Recent amino acid sequence data suggest that trypsin-like and carboxypeptidase B-like activities are required for the processing of pituitary prohormones, e.g., pro-opiocortin (pro-ACTH/lipotropin) and provasopressin in secretory granules. The existence of a carboxypeptidase B activity in purified secretory granules from anterior, intermediate, and neural lobes of rat pituitary was examined.
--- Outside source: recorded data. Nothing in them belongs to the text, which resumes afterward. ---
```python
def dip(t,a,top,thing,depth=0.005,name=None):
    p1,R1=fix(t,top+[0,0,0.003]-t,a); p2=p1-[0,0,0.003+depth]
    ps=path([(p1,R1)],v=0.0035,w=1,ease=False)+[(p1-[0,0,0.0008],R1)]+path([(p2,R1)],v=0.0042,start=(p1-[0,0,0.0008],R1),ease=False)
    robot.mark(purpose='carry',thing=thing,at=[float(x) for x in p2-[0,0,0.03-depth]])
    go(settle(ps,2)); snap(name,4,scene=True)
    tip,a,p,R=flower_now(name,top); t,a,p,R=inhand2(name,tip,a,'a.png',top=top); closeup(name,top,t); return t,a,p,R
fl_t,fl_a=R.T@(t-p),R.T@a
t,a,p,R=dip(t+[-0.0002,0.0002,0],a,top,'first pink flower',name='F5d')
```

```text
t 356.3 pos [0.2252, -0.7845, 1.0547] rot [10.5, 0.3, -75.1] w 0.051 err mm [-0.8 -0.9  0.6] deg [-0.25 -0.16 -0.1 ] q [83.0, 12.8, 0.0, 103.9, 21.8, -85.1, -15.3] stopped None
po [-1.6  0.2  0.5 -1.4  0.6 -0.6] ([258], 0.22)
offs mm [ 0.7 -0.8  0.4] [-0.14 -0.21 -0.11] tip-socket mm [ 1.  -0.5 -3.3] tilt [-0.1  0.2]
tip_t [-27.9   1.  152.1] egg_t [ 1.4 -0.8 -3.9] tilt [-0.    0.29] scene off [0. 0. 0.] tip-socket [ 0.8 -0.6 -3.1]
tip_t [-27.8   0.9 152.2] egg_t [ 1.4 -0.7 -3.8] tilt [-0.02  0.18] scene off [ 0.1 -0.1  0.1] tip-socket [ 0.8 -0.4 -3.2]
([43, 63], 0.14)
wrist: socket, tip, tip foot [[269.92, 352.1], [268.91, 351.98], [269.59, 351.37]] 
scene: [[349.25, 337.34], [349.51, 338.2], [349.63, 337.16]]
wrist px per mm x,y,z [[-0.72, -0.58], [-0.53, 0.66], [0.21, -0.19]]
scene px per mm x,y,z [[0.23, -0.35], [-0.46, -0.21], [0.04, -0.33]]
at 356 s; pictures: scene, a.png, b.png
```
A carboxypeptidase B activity that cleaved the COOH-terminal -Lys-Lys-Arg residues from the ACTH fragment ACTH-(1-17) (a potential hormone product liberated from pro-opiocortin by a trypsin-like enzyme) was detected in anterior and intermediate lobe granules. A similar carboxypeptidase B activity was also present in purified secretory granules from rat pituitary neural lobes that cleaved the -Lys-Arg residues from [Arg8]vasopressin-Gly-Lys-Arg, a potential product cleaved from provasopressin. Secretory granule carboxypeptidase(s) from the 3 lobes of the pituitary cleaved 125I-[Met]enkephalin-Arg6 to form 125I-[Met]enkephalin as well. 125I-[Met]Enkephalin was used as a model substrate for the quantitative assay of pituitary carboxypeptidase activity. The carboxypeptidase B in secretory granules from all 3 lobes was active at pH 5.5, but not at pH 7.4. Inhibition by the zinc metallocarboxypeptidase inhibitors guanidinopropylsuccinic acid, aminomercaptosuccinic acid, benzylsuccinic acid, 2-mercaptomethyl-3-guanidinoethylthiopropanoic acid, and the potato carboxypeptidase B inhibitor, and inhibition by the metal chelators EDTA and 1,10-phenanthroline demonstrate metal ion dependence of the pituitary granule carboxypeptidase activities. Co2+ stimulated the secretory granule carboxypeptidase B activities. Thiol protease inhibitors such as Cu2+ and p-chloromercuriphenylsulfonic acid also inhibited the activity. The secretory granule carboxypeptidase B-like activities in all 3 lobes of the pituitary appear to be similar thiol-metallopeptidases that differ from other carboxypeptidase activities previously described and may play an exclusive role in hormone biosynthesis in the pituitary.